Motivated by the existed methods mentioned above, we attempt to apply the ARBIS method to solve the estimation accuracy and efficiency in the time-dependent reliability analysis. In our method, the optimal radius of the sphere is searched by an iterative method. In every step of iterative process, the AK model is updated adaptively in a candidate sample pool composed of the samples between two adjacent hypersphere radii. The efficient time-dependent reliability analysis process is realized by searching the optimal hypersphere radius adaptively. To improve the estimation efficiency and accuracy of the reliability index, this method greatly reduces the number of calling the performance function under small failure probability, and generates as much as samples near the LSS.

The research of this paper is arranged as follows. In Sect. 2, the time-dependent reliability analysis principle and double-loop AK model are introduced, which is regard as a comparative verification for time-dependent reliability analysis method proposed in this paper. In Sect. 3, the basic principle of the time-dependent reliability analysis method based on ARBIS and double-loop AK model are discussed in detail. Three examples are given to verify the effectiveness of the proposed method in Sect. 4.
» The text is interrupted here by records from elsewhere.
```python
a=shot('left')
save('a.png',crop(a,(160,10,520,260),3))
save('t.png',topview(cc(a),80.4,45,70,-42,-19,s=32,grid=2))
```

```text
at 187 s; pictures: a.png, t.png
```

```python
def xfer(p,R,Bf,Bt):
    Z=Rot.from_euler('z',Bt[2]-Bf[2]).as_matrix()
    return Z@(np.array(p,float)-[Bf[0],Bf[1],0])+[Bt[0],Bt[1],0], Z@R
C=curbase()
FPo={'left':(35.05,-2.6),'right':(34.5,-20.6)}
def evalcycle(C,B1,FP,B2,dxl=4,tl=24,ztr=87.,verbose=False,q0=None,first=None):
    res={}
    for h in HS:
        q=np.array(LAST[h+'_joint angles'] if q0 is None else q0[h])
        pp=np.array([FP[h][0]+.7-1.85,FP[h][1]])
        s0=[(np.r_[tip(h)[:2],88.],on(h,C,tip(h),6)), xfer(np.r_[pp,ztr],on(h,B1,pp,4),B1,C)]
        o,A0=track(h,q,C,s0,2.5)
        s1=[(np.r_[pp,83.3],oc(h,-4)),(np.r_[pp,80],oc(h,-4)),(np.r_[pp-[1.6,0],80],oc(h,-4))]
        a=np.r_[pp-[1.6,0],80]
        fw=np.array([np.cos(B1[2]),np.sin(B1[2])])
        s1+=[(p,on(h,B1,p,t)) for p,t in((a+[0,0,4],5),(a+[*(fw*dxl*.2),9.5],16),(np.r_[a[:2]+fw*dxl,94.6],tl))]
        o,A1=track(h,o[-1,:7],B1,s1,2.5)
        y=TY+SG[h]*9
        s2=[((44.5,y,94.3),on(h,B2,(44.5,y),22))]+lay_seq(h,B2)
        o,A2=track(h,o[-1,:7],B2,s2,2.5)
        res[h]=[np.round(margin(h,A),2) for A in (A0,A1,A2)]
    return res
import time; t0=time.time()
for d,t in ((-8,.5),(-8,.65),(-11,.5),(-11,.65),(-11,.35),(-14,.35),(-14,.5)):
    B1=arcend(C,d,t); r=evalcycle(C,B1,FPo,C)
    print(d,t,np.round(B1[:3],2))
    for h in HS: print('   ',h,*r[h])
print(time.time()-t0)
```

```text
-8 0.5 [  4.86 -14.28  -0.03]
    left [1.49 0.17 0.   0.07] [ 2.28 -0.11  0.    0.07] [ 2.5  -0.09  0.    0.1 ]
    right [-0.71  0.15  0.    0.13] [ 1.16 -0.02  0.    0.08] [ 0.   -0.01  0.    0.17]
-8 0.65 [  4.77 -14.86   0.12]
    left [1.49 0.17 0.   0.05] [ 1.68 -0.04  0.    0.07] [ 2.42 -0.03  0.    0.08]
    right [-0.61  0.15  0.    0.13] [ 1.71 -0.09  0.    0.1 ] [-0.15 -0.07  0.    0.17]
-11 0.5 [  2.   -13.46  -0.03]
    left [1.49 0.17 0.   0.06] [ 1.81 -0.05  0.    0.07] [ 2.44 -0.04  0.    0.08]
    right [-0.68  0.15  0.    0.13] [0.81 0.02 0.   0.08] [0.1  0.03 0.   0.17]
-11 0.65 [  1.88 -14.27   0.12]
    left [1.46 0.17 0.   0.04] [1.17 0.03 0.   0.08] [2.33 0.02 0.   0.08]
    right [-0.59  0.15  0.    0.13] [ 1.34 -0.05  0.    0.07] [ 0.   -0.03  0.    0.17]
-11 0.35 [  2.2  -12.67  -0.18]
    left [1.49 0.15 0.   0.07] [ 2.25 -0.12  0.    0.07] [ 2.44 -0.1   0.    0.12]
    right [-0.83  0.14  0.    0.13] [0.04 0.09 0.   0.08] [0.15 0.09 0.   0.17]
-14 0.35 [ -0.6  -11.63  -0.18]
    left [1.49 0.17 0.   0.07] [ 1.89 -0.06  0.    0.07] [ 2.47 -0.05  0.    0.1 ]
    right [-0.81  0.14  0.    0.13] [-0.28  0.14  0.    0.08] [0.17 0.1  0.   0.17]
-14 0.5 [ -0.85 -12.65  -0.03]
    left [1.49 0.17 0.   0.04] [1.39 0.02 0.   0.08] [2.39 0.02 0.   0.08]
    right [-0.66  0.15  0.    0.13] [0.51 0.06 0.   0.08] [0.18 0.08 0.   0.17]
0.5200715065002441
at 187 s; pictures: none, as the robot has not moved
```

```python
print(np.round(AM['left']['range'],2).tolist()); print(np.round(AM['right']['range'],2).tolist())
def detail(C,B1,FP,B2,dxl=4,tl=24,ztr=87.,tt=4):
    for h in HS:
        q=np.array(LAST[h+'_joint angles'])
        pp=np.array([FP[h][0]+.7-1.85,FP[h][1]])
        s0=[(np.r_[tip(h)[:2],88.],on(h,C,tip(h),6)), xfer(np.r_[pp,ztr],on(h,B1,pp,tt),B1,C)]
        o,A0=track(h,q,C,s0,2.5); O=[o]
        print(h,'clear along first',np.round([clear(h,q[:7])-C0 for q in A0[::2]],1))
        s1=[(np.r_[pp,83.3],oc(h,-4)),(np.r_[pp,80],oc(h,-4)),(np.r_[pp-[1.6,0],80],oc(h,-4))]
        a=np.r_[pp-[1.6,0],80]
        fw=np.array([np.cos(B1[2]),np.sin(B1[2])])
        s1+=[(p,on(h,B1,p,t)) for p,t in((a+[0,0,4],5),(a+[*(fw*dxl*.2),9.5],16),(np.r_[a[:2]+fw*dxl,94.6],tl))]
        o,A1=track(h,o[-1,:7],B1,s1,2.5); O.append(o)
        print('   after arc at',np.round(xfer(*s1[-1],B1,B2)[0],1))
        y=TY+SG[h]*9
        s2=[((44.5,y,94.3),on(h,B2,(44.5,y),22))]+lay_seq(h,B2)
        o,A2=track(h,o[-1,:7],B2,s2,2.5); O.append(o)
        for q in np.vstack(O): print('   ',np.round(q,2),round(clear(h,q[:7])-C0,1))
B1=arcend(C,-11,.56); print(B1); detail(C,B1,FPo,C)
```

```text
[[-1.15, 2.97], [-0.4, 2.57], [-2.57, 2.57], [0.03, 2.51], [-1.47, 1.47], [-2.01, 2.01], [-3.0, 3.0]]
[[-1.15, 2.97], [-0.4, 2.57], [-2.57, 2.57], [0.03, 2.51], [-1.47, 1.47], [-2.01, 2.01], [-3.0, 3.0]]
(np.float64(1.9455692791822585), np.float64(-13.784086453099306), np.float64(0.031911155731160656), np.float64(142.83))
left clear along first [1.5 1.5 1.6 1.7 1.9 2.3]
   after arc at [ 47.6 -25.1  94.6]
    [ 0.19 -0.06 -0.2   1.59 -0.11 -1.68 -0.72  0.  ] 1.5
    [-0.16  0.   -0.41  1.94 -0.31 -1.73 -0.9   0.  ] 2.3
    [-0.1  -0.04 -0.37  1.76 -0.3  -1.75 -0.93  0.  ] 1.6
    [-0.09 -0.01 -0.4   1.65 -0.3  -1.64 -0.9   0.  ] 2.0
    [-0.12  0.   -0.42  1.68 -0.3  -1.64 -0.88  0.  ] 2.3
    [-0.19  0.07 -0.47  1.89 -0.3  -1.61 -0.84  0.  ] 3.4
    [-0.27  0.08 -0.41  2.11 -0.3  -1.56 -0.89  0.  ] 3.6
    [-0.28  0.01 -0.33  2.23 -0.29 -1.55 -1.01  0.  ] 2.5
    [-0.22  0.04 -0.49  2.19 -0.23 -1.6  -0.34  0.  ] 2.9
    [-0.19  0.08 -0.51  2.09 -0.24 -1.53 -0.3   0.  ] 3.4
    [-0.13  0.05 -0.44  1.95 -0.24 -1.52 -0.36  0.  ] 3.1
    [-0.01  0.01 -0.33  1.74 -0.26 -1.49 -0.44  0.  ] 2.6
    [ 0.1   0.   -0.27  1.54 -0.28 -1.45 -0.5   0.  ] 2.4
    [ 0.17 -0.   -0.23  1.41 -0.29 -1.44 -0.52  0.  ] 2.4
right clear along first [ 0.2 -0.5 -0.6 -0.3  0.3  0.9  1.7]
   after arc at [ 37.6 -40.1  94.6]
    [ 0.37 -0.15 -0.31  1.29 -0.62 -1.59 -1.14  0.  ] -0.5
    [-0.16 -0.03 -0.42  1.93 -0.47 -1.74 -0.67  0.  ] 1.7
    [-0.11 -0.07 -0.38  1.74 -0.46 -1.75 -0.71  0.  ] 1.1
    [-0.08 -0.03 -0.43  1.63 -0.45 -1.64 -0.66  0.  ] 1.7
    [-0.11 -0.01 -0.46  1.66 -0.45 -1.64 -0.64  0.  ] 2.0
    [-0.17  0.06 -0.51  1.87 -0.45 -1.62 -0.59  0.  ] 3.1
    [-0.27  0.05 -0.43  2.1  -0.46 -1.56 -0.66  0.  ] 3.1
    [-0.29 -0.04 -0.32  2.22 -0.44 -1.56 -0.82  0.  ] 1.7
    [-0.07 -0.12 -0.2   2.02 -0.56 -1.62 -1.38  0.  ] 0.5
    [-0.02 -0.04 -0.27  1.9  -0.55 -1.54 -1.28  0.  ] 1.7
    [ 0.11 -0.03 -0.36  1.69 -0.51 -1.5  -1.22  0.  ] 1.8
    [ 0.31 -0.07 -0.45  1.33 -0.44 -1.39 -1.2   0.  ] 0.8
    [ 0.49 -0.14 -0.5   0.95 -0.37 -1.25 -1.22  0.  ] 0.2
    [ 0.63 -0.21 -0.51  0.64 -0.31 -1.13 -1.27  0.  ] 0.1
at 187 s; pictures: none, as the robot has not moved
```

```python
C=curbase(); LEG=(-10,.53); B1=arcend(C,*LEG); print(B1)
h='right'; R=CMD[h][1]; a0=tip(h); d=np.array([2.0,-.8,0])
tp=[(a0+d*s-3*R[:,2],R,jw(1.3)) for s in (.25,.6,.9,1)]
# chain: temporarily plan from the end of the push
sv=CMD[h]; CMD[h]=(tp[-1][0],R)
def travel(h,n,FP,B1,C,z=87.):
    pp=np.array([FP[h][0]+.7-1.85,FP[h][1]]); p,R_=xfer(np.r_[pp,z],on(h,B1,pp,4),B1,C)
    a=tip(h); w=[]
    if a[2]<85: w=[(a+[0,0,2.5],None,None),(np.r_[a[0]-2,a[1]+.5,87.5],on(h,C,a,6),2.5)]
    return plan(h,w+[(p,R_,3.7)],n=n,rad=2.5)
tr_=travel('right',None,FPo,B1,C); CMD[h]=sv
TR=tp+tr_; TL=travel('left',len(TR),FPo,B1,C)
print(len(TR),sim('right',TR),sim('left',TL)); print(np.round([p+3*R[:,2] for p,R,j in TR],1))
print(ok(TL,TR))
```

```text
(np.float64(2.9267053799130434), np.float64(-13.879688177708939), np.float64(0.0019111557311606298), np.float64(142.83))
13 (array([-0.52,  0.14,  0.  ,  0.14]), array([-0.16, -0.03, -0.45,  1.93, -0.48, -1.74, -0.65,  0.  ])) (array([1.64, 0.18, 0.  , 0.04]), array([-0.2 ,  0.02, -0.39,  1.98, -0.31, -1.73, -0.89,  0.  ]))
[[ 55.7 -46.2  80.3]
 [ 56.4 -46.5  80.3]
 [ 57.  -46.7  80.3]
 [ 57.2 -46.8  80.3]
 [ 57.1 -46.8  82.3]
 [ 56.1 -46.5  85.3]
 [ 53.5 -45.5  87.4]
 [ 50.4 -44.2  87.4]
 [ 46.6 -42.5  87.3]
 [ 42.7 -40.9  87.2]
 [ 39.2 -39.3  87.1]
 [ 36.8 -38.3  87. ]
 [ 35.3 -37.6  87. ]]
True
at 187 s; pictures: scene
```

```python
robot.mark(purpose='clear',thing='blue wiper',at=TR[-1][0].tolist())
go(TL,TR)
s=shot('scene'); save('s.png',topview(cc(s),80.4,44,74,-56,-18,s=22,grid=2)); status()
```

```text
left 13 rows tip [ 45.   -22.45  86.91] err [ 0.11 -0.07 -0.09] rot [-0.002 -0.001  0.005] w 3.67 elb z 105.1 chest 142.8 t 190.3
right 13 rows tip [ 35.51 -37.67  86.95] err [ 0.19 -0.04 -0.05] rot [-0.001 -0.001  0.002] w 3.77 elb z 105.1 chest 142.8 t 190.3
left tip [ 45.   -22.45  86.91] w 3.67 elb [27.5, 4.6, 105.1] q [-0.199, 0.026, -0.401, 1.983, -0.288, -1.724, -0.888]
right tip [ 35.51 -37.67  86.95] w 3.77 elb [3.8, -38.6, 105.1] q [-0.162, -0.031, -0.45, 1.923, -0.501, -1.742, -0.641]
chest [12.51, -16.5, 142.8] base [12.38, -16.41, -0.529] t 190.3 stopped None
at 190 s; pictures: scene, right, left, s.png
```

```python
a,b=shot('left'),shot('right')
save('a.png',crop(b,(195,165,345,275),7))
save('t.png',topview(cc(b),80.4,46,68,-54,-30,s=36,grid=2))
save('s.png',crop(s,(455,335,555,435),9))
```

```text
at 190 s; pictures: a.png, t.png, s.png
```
2 Existing time-dependent reliability analysis method based on double-loop AK model

2.1 Definition of time-dependent reliability

Generally, the time-dependent performance function can be expressed as \(Z(t) = g({\mathbf{X}},{\mathbf{Y}}(t),t)\), where \({\mathbf{X}} = \{ X_{1} ,X_{2} , \ldots X_{n} \}^{T}\) is the n-dimensional random vector and does not change with time; \({\mathbf{Y}} = \{ Y_{1} (t),Y_{2} (t), \ldots Y_{m} (t)\}^{T}\) is the m-dimensional random process vector, which represents time-dependent load, temperature, and other variables related to time; t is a time variable with the time interval \([t_{0} ,t_{s} ]\). \(Z(t) = g({\mathbf{X}},{\mathbf{Y}}(t),t) > 0\) means that the structure is reliable, while \(Z(t) = g({\mathbf{X}},{\mathbf{Y}}(t),t) \le 0\), the structure is failed. Then, the reliability probability \(R(t_{0} ,t_{1} )\) and failure probability \(P_{{\text{f}}} (t_{0} ,t_{1} )\) in the time interval \([t_{0} ,t_{s} ]\) can be, respectively, defined as follows:

$$ R(t_{0} ,t_{1} ) = P\{ S\} = P\{ Z(t) > 0,\,\,\,\forall t \in [t_{0} ,t_{s} ]\} , $$
(1)
$$ P_{{\text{f}}} (t_{0} ,t_{1} ) = P\{ F\} = P\{ Z(t) \le 0,\,\,\,\exists t \in [t_{0} ,t_{s} ]\} . $$
(2)

To simplify the calculation of stochastic process Y(t), it can be approximately transformed into a combination of random variables and time variables through the EOLE [24, 25]. During this research, the combination of random variables and time variables are only considered, so the expression of performance function expression is \(Z(t) = g({\mathbf{X}},t)\).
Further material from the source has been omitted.